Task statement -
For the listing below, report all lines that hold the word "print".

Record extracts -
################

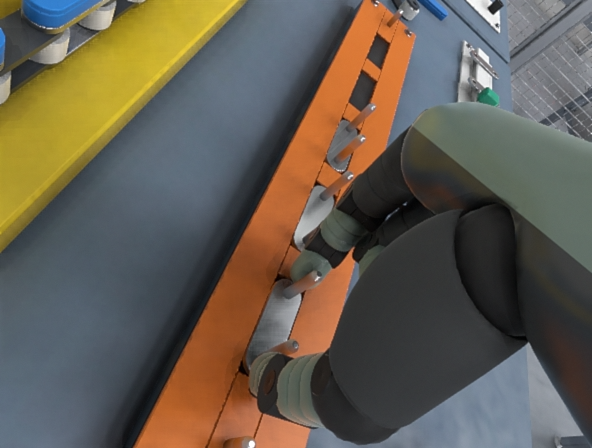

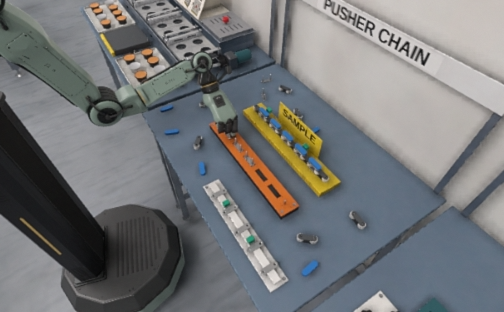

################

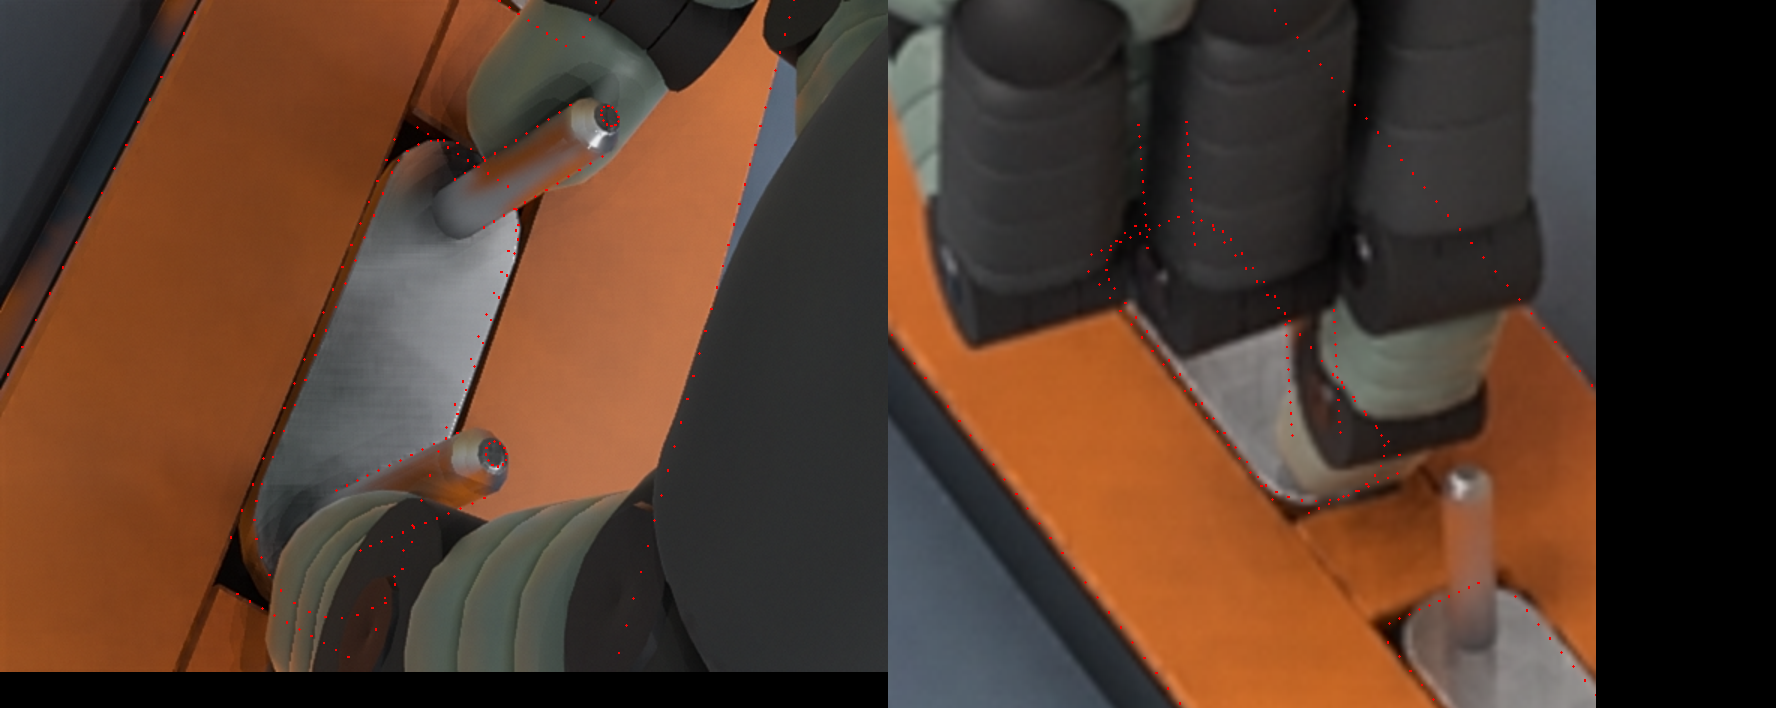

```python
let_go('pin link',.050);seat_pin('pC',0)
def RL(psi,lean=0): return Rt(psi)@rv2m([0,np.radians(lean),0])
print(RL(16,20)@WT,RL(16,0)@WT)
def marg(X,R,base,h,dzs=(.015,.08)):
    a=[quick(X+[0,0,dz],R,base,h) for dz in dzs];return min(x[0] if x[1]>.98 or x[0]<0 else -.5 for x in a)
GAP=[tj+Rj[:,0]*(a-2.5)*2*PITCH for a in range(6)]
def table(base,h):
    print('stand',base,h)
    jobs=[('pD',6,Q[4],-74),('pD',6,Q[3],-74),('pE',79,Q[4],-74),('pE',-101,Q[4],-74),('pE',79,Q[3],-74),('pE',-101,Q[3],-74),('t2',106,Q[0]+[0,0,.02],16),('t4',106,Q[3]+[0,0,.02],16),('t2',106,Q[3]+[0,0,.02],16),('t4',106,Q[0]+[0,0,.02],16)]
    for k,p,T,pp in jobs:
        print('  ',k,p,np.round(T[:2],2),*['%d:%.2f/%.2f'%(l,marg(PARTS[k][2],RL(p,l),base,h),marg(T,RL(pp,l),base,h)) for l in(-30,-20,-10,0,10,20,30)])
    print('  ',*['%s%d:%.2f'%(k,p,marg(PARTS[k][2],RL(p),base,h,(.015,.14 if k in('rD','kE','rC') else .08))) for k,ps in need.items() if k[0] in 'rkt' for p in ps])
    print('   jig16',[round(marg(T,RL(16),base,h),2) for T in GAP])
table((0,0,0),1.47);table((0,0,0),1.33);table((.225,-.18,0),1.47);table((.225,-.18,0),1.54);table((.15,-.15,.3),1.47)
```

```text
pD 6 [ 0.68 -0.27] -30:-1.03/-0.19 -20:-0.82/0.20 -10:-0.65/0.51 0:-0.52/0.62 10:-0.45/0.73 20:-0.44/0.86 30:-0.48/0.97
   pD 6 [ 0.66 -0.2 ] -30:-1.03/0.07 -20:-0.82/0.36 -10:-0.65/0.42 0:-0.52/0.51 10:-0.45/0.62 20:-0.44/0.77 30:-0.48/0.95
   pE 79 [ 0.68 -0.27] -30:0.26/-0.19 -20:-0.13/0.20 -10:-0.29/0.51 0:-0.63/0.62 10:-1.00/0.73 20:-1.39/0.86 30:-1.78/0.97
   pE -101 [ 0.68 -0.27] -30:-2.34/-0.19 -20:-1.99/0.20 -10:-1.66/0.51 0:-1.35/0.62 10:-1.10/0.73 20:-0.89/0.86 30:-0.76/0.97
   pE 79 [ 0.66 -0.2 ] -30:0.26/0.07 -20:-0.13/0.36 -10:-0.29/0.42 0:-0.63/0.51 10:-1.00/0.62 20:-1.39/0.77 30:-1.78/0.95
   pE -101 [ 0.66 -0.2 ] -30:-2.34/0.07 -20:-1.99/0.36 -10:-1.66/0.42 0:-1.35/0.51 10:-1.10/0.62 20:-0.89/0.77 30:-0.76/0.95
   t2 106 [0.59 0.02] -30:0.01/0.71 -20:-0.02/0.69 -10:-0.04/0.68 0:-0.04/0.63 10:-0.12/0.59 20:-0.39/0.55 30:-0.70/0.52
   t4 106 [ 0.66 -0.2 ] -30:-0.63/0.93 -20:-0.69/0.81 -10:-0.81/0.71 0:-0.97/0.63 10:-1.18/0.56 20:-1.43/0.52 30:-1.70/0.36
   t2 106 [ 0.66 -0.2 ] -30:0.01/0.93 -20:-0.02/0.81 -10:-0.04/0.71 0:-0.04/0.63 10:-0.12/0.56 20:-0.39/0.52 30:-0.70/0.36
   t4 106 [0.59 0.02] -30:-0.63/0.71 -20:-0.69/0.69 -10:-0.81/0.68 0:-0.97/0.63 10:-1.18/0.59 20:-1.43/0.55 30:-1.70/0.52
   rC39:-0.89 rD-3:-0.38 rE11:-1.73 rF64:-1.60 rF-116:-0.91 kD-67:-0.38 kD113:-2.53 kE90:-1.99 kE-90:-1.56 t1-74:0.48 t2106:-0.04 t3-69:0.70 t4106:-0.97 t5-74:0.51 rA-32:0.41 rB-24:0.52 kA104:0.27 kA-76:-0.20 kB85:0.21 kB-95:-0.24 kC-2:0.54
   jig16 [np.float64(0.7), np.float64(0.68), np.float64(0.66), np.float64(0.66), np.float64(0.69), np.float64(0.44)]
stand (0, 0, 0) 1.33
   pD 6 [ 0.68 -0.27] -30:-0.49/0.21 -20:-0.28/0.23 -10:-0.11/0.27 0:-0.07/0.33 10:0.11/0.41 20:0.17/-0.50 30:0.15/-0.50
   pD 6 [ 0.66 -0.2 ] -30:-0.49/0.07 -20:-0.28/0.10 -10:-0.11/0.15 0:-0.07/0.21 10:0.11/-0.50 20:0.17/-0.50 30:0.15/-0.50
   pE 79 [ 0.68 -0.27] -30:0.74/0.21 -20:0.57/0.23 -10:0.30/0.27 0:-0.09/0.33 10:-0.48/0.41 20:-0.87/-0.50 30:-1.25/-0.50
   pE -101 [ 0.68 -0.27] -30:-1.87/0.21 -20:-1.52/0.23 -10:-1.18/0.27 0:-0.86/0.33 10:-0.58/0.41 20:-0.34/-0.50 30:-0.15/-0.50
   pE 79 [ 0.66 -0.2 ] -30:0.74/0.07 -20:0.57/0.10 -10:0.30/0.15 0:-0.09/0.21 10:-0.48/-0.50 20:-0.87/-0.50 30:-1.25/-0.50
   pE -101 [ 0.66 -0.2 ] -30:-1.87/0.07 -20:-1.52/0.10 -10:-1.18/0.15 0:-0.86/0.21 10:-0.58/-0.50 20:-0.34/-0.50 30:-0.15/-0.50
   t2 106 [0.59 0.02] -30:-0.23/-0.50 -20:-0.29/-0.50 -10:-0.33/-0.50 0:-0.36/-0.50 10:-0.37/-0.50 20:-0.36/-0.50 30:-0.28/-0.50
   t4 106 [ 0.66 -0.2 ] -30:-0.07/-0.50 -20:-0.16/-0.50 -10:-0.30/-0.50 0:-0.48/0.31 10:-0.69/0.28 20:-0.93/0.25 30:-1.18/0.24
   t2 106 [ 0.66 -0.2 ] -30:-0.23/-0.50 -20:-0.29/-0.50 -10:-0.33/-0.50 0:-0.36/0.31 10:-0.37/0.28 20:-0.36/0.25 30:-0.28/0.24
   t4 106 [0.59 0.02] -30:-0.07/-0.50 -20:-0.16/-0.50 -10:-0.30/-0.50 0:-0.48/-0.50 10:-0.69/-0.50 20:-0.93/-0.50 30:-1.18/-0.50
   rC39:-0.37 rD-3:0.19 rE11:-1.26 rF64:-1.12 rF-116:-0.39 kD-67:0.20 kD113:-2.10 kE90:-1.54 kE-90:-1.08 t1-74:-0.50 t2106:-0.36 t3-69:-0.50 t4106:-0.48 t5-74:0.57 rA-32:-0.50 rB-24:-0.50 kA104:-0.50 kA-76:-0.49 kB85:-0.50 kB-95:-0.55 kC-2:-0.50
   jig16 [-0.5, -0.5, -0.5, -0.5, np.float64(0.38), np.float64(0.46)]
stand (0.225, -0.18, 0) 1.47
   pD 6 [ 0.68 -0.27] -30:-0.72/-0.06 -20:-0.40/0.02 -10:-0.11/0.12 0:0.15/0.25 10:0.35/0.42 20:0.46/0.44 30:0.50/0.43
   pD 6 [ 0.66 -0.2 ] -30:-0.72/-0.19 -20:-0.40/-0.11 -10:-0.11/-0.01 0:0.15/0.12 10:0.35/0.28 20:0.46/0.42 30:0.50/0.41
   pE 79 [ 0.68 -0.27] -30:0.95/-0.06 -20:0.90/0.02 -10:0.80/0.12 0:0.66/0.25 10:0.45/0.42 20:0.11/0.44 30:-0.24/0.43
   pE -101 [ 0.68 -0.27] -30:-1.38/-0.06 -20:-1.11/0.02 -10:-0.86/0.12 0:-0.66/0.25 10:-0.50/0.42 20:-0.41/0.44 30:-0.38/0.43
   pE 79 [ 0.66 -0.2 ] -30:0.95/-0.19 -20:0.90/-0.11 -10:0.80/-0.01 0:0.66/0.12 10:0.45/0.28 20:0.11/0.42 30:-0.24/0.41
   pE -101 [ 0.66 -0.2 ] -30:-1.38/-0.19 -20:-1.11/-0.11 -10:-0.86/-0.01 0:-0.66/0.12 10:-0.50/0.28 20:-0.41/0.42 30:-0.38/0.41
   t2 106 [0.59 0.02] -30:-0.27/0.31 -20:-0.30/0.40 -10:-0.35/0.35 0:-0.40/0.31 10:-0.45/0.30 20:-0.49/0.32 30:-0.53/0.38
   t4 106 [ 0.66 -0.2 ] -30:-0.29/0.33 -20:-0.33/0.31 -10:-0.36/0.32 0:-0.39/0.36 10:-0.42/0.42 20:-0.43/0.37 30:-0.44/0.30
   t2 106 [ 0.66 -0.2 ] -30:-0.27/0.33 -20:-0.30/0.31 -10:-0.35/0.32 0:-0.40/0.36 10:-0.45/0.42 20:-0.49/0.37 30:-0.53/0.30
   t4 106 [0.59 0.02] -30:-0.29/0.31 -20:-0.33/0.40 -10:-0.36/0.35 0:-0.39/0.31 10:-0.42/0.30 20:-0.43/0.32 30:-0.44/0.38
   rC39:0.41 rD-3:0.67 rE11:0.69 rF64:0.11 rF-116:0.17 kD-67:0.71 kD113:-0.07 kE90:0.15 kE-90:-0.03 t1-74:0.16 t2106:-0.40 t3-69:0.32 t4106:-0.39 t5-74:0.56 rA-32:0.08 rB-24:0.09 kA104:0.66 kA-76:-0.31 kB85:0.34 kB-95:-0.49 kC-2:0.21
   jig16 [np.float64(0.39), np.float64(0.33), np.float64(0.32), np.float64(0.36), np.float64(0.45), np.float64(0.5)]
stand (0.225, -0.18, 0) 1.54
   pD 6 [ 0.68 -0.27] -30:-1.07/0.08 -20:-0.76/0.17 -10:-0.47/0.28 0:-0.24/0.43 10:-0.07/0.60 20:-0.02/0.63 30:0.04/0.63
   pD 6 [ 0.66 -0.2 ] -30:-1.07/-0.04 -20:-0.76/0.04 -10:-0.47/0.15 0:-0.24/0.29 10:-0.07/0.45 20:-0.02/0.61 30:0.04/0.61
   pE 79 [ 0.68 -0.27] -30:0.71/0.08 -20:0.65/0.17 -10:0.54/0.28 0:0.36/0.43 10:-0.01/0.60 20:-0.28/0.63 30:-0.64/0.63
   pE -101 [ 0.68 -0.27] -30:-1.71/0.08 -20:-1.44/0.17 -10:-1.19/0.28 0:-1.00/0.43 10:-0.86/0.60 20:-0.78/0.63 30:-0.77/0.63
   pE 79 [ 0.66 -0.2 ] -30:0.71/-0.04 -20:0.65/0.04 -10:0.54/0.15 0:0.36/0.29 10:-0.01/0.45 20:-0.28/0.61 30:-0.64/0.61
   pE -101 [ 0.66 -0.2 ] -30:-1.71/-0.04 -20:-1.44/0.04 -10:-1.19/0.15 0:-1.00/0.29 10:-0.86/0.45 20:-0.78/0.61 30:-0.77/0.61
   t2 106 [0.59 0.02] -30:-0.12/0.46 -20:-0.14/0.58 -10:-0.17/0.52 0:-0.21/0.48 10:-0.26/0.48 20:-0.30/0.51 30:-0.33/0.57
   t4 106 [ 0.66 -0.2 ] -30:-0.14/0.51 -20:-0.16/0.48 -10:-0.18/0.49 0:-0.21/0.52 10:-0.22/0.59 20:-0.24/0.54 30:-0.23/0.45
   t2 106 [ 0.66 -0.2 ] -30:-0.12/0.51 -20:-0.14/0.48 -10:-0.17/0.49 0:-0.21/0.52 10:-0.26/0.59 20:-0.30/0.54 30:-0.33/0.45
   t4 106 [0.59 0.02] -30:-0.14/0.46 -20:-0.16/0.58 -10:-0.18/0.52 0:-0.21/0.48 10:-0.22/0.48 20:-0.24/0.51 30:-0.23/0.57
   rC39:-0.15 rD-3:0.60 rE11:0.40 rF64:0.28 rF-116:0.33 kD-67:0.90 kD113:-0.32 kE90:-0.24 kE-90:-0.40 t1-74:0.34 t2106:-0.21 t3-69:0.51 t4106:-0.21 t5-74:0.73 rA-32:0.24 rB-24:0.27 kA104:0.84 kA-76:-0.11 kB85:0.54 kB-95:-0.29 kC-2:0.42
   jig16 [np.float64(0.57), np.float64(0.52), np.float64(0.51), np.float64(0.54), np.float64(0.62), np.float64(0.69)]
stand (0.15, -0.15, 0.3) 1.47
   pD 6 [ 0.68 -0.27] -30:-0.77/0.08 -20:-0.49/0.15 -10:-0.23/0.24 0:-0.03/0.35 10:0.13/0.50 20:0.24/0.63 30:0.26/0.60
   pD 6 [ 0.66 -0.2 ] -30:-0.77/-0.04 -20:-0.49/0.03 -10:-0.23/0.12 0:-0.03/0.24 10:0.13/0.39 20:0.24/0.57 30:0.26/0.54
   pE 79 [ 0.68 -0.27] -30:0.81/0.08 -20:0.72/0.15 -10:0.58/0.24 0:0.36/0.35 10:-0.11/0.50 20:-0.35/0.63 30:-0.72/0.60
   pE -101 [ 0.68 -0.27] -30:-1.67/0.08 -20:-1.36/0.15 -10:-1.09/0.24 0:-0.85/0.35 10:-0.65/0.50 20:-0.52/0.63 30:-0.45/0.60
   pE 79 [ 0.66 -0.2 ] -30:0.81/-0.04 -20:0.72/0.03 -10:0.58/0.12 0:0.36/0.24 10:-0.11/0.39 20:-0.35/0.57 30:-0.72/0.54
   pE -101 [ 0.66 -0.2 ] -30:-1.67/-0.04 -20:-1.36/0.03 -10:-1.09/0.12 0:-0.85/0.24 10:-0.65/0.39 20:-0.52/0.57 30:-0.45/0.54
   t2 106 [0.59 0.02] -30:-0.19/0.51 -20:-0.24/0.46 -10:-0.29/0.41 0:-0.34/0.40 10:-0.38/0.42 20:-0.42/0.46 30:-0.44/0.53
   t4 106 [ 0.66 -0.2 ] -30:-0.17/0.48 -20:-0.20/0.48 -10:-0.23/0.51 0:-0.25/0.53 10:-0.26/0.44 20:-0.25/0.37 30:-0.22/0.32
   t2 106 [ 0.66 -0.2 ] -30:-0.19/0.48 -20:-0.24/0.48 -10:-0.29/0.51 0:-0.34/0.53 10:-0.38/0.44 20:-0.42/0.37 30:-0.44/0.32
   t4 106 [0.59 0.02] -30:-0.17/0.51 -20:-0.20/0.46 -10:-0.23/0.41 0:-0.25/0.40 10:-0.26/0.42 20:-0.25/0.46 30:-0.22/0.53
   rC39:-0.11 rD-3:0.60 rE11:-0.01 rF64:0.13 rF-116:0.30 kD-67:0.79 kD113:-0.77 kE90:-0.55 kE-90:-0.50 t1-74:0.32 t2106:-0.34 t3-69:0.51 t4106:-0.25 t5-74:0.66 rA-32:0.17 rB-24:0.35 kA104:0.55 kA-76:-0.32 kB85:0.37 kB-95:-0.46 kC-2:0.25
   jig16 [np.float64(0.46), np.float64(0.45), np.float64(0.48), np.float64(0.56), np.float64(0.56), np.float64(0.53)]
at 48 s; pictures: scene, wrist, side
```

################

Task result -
print(RL(16,20)@WT,RL(16,0)@WT)
    print('stand',base,h)
        print('  ',k,p,np.round(T[:2],2),*['%d:%.2f/%.2f'%(l,marg(PARTS[k][2],RL(p,l),base,h),marg(T,RL(pp,l),base,h)) for l in(-30,-20,-10,0,10,20,30)])
    print('  ',*['%s%d:%.2f'%(k,p,marg(PARTS[k][2],RL(p),base,h,(.015,.14 if k in('rD','kE','rC') else .08))) for k,ps in need.items() if k[0] in 'rkt' for p in ps])
    print('   jig16',[round(marg(T,RL(16),base,h),2) for T in GAP])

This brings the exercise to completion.